Aggregation and Distribution
Independent Grocers Assessment Released
The Supply and Demand Task Force published a study of opportunities and barriers for selling local food at independent grocery stores in Vermont (N = 73 retail stores)- Exploring the Next Frontier: Increasing Local Food Sales at Vermont's Independent Retailers. The project team was led by by Sona Desai (Intervale Center), Erin Roche, and Jane Kolodinsky (UVM Center for Rural Studies), and included the Vermont Retail and Grocers Association and two independent consultants, Annie Harlow and Clem Nilan.
The project was implemented in two phases: a statewide survey of independent retail stores and in-depth local food assessments with six stores. The survey revealed that a large percentage of independent retailers already carry local dairy, bakery, grocery, produce, beer, wine, and coffee products (Table 5). However, local coffee products (55%) were the only category of local products that exceed 50% of total revenue in that product category. Dairy products (47% of total revenue from local products), produce (46%), and prepared foods (42%) had the next highest percentages of total revenue from local products (Table 7).
The local foods assessment found that most stores carry between 2% and 8% raw products, with most of them found in the Produce, Dairy/Eggs, Meat/Seafood, and Grocery departments. Of raw foods, assessed stores stocked an average of 25% local products. That means that over 90% of the food products carried at independent retailers are processed. Local products ranged from 7% and 25% of the processed food total, with an average of 11%.
Larger stores cited lack of consistent supply as their greatest barrier to purchasing more local food, while smaller stores reported they need more consumer demand for local products. Owners/manager/buyers are very busy and are strapped for time. Many do not have the human resources to procure local products directly from producers or to research local products with distributors. Many buyers do not have the capacity or desire to work with multiple local vendors. Business management skills vary among independent store owners. Technical assistance providers should provide increased targeted technical assistance to producers on the basics of wholesaling and work to create a community of practice for retailers to share best practices for business management and for promoting local foods.

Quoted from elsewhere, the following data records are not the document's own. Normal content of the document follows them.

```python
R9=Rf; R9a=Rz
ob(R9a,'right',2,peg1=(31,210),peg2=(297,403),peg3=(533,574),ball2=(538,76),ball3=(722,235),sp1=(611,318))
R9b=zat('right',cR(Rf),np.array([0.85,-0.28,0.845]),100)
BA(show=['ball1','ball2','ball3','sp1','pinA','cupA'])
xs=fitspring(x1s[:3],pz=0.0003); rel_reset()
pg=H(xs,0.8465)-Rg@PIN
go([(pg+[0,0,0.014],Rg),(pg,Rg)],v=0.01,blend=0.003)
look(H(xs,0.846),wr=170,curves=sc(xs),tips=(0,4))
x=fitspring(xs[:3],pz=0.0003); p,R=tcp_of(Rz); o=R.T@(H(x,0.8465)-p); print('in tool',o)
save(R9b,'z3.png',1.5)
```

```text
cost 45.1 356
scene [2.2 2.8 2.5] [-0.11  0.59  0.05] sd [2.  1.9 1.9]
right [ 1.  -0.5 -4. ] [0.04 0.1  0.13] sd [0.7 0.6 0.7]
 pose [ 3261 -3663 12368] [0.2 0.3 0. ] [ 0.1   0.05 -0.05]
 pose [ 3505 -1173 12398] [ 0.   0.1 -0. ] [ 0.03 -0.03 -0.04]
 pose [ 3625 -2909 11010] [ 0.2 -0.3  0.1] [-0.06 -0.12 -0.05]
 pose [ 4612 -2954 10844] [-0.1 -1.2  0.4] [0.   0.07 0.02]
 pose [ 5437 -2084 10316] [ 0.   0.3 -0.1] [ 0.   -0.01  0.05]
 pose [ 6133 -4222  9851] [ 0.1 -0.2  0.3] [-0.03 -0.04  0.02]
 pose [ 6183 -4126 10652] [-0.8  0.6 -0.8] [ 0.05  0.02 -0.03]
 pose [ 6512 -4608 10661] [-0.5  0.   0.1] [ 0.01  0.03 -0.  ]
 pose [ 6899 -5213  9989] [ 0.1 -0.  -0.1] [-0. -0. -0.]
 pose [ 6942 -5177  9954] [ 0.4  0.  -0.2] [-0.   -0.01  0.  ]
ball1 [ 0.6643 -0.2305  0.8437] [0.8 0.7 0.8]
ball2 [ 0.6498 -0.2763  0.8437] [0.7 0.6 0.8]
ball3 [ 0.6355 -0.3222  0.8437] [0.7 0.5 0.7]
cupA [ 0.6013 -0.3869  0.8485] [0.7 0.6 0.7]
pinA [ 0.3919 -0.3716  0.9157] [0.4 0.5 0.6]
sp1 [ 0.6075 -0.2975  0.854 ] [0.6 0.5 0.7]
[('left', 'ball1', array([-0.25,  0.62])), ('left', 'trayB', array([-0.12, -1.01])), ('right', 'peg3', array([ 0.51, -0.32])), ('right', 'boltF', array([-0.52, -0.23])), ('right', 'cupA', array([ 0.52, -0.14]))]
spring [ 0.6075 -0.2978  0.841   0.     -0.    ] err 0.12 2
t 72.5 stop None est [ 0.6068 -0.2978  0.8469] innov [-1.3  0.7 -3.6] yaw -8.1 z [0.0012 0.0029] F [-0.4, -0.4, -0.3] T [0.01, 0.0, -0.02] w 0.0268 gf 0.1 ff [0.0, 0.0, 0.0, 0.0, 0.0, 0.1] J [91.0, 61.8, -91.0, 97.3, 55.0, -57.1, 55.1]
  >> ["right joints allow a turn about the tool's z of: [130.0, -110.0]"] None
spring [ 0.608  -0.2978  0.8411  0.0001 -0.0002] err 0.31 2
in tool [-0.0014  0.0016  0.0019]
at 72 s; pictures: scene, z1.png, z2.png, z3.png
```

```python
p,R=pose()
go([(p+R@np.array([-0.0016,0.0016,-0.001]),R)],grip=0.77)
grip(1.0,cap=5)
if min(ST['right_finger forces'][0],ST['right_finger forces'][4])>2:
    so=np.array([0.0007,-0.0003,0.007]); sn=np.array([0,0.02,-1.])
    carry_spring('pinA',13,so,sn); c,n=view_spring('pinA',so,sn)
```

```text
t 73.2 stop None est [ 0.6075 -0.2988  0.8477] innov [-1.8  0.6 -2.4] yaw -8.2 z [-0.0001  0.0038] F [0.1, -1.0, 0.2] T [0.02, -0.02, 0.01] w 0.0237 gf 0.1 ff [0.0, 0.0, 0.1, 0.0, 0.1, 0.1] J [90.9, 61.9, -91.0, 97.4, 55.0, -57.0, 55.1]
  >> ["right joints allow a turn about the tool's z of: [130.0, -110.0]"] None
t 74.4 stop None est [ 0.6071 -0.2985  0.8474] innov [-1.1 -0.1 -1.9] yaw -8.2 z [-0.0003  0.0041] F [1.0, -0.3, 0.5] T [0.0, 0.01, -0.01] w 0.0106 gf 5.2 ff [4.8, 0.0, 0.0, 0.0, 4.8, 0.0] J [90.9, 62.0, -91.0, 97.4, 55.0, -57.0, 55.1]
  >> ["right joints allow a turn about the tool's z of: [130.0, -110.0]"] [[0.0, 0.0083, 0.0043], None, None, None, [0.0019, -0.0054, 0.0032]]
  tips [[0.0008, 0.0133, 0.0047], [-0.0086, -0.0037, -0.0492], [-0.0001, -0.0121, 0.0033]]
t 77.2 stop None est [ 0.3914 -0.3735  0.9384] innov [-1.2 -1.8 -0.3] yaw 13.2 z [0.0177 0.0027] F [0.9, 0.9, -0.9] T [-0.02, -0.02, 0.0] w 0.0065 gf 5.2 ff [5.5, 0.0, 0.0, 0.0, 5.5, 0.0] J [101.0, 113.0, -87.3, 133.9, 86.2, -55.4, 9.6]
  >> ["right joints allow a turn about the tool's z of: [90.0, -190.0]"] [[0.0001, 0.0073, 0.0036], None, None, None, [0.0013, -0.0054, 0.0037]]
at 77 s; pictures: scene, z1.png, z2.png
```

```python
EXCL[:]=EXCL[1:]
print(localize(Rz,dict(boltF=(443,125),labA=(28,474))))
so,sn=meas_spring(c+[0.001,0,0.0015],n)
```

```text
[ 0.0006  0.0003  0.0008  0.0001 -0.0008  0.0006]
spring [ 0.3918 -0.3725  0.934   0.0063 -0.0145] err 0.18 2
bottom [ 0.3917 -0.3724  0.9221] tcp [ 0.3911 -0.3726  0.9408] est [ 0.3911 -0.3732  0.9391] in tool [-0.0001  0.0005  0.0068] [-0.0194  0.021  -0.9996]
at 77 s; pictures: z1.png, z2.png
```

The results of this survey provide important information for addressing two goals of the Farm to Plate Strategic Plan:
- Goal 1: Consumption of Vermont-produced food by Vermonters and regional consumers will measurably increase.
- Goal 13: Local food will be available at all Vermont market outlets and increasingly available at regional, national, and international market outlets.
Funding for this project was provided by the Farm to Plate Network Fund.